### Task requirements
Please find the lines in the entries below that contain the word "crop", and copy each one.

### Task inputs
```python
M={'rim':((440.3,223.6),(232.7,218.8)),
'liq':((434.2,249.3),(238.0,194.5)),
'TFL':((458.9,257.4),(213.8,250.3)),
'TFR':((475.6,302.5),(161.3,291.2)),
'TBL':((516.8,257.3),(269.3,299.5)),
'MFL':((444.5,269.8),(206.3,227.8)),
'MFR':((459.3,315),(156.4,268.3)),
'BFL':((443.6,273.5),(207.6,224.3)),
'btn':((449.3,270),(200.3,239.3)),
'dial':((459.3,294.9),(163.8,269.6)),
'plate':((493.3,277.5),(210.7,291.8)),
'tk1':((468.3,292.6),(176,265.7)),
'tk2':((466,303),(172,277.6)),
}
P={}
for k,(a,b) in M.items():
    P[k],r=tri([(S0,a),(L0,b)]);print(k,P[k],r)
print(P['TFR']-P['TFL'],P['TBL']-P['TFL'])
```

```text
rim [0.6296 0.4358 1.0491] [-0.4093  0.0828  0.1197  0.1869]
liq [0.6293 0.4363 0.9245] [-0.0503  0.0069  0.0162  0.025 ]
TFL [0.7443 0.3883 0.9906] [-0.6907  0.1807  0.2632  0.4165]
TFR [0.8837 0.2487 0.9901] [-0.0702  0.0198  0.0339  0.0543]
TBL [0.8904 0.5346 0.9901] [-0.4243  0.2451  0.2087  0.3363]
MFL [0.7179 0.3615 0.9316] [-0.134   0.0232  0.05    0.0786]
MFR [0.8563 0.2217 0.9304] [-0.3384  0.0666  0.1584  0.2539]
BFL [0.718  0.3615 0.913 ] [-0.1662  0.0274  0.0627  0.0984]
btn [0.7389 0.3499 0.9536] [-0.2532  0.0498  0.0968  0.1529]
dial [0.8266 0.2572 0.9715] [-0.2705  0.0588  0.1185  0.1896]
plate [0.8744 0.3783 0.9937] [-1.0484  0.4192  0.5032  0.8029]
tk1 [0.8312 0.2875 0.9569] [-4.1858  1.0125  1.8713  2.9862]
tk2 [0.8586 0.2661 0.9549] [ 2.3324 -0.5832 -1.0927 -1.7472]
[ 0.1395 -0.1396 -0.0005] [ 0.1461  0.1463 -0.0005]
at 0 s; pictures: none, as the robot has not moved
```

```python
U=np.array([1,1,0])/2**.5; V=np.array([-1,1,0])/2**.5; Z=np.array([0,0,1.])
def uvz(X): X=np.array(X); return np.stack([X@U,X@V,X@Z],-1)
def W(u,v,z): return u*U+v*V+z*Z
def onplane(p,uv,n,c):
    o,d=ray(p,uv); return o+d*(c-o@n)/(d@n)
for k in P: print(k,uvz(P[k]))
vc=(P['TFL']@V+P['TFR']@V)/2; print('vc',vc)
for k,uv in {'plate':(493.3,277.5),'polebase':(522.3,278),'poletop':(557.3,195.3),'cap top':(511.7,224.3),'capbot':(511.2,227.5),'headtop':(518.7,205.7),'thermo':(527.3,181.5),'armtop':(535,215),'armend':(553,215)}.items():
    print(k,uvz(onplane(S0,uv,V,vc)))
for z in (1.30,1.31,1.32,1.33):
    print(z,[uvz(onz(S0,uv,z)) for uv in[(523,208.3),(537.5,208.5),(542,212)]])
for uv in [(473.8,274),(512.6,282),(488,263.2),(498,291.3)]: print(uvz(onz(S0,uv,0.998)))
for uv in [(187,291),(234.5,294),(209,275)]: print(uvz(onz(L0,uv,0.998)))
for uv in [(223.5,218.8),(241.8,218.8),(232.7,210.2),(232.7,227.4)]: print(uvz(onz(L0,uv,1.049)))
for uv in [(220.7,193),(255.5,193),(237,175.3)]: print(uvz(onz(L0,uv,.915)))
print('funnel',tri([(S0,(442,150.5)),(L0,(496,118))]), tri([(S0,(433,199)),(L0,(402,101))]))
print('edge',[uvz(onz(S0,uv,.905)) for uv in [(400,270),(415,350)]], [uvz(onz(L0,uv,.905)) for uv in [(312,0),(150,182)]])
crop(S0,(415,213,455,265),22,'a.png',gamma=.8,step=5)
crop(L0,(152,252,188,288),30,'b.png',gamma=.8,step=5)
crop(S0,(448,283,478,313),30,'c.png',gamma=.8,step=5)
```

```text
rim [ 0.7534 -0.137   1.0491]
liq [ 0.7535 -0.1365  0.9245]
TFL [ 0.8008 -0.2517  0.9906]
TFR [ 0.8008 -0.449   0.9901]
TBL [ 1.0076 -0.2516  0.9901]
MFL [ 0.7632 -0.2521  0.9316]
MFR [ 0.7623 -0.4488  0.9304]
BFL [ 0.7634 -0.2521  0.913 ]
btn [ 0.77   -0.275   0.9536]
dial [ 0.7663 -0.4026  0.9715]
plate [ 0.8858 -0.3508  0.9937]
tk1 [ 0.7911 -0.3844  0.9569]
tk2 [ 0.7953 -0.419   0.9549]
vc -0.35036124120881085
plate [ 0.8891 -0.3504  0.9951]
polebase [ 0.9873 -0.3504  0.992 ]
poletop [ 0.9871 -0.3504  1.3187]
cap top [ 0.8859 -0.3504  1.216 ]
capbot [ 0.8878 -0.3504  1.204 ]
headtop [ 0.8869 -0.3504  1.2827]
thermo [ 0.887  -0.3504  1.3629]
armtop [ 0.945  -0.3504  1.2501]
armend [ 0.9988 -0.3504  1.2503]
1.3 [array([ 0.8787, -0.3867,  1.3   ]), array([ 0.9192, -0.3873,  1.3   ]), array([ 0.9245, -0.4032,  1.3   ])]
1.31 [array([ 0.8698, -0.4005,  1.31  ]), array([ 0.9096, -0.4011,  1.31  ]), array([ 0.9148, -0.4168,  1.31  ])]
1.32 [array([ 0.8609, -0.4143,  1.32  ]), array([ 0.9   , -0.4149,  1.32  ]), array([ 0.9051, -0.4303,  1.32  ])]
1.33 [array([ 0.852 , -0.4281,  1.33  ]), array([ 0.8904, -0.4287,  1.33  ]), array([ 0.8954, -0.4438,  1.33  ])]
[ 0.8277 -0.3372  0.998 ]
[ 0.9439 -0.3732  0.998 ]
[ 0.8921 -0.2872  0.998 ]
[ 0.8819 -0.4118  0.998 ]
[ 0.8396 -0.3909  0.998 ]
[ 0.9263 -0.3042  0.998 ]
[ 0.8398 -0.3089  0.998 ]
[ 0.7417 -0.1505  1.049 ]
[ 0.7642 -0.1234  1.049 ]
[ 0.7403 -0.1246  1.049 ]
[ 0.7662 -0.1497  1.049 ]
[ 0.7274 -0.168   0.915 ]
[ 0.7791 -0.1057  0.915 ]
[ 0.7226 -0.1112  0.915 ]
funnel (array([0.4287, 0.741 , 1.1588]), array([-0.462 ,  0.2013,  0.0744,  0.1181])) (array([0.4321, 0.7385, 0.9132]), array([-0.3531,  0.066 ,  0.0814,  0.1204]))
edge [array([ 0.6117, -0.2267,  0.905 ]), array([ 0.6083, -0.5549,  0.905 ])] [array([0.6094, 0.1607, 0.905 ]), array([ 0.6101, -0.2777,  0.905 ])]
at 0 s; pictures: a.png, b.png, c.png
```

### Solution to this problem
crop(S0,(415,213,455,265),22,'a.png',gamma=.8,step=5)
crop(L0,(152,252,188,288),30,'b.png',gamma=.8,step=5)
crop(S0,(448,283,478,313),30,'c.png',gamma=.8,step=5)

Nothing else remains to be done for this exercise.